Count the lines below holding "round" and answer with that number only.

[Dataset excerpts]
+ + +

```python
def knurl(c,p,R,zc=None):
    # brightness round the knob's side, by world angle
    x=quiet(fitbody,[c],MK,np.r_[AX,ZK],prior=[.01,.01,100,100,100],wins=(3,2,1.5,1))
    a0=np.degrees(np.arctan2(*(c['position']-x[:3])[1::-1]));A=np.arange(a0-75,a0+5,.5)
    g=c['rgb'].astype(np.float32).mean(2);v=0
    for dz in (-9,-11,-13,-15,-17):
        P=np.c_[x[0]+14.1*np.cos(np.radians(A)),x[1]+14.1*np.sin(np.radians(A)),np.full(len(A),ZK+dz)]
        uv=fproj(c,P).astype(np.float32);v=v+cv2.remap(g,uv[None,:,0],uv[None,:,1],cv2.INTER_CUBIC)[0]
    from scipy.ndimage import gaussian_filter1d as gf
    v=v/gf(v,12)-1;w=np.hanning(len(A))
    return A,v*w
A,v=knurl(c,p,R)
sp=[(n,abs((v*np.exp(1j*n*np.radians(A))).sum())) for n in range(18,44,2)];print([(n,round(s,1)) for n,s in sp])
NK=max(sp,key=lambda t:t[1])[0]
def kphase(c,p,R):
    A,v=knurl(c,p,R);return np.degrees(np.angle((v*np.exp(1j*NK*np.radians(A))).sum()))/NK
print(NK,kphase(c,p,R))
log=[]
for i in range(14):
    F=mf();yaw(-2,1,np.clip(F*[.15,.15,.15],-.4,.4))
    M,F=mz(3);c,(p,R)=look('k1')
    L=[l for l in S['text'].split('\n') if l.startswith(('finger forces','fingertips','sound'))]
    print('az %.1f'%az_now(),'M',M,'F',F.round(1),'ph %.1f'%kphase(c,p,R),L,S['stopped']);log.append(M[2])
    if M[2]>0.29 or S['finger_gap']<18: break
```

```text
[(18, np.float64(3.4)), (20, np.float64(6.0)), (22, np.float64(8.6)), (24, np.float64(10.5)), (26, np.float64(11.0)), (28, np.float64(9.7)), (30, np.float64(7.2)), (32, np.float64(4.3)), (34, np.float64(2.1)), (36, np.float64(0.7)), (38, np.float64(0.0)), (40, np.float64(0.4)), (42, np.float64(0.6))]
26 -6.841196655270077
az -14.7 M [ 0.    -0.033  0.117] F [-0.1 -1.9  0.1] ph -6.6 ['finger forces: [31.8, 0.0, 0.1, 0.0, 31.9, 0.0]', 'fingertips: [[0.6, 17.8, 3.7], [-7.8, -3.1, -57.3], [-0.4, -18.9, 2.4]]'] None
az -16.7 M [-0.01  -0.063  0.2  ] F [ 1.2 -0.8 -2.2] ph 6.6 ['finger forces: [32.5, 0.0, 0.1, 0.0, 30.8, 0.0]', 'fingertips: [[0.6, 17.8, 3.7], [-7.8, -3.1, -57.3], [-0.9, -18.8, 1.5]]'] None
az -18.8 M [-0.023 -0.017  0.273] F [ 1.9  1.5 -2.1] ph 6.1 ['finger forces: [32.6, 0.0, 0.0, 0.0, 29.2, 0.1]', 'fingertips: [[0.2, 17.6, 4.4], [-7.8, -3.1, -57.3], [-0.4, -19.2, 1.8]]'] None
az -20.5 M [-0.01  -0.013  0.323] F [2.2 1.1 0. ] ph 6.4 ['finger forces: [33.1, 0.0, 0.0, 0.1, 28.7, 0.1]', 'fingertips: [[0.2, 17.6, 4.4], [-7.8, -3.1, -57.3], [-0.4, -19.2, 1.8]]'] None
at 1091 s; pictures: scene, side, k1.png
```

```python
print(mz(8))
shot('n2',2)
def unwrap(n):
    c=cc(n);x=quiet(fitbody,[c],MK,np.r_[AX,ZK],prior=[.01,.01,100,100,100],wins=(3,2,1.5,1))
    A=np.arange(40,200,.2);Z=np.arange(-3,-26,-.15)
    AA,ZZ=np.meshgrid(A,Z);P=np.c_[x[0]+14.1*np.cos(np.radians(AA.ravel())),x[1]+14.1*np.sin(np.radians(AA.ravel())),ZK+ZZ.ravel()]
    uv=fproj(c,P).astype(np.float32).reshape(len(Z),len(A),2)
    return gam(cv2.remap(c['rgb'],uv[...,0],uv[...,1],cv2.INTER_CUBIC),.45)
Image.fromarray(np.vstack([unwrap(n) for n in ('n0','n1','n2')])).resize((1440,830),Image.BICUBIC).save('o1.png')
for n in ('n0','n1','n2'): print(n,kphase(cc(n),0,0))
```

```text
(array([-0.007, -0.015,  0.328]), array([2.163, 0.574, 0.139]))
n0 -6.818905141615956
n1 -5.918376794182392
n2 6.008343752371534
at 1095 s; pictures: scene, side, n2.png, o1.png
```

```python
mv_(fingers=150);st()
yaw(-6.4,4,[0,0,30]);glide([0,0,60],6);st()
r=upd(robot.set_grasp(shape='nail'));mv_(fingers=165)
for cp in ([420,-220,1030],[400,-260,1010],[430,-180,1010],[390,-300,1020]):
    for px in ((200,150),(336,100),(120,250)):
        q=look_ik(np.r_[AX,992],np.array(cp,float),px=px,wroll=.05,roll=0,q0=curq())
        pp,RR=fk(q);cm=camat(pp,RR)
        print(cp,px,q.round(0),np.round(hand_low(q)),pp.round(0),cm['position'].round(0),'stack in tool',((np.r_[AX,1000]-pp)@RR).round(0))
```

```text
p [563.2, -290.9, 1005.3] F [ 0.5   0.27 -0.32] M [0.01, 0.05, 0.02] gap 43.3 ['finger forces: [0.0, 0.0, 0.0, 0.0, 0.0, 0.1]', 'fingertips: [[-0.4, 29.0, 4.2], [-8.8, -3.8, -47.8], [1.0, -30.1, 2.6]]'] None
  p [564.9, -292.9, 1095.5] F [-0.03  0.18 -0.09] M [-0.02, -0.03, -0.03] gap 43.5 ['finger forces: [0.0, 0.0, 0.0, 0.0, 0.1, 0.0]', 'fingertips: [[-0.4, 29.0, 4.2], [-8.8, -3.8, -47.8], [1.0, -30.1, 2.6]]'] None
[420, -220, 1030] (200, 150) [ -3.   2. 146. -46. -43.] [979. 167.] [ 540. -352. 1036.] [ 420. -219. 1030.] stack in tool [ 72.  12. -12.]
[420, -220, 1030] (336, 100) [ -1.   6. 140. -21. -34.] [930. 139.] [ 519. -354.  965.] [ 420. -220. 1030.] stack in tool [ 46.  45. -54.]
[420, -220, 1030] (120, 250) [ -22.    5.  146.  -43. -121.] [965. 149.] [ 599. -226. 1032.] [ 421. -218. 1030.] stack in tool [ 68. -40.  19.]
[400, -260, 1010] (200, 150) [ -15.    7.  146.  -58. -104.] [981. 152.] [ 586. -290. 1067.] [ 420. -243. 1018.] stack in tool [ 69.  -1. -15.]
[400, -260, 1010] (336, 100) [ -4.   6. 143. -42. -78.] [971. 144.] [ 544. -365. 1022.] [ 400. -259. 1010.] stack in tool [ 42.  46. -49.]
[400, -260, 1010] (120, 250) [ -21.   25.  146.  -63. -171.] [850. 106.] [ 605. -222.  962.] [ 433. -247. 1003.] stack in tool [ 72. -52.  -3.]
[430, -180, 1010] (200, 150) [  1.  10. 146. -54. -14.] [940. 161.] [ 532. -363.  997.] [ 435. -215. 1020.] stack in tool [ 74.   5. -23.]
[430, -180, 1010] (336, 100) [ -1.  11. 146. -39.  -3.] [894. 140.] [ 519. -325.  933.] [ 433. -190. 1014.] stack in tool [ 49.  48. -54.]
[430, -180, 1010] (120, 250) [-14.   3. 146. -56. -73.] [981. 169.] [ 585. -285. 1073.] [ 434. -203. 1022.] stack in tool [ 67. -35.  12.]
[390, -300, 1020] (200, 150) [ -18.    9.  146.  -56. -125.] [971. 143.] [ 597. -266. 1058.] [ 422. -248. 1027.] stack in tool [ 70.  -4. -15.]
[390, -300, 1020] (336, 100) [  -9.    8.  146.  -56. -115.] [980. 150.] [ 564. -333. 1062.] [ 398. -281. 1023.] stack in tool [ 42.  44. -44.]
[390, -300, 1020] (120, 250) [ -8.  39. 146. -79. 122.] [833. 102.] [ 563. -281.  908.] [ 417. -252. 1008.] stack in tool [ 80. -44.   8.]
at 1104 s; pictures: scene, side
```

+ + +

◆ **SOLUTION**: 4